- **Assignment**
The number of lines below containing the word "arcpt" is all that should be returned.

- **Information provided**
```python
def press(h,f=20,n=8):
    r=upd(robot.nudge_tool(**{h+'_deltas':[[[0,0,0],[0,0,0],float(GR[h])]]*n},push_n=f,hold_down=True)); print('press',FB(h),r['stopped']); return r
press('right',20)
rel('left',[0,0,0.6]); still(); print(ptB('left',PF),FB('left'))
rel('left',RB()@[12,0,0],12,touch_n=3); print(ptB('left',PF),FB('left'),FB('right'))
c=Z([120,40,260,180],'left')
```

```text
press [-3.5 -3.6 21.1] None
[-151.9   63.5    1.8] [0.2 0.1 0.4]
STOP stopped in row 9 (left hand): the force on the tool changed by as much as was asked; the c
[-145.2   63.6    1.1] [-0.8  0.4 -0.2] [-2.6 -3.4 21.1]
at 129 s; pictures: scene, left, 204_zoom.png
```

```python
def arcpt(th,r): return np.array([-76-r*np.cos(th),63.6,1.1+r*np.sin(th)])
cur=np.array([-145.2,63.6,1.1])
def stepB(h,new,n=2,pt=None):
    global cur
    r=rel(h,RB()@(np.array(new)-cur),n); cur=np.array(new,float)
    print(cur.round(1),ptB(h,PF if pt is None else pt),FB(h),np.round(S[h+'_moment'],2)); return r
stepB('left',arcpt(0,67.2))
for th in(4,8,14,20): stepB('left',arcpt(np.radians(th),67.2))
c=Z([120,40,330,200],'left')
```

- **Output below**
3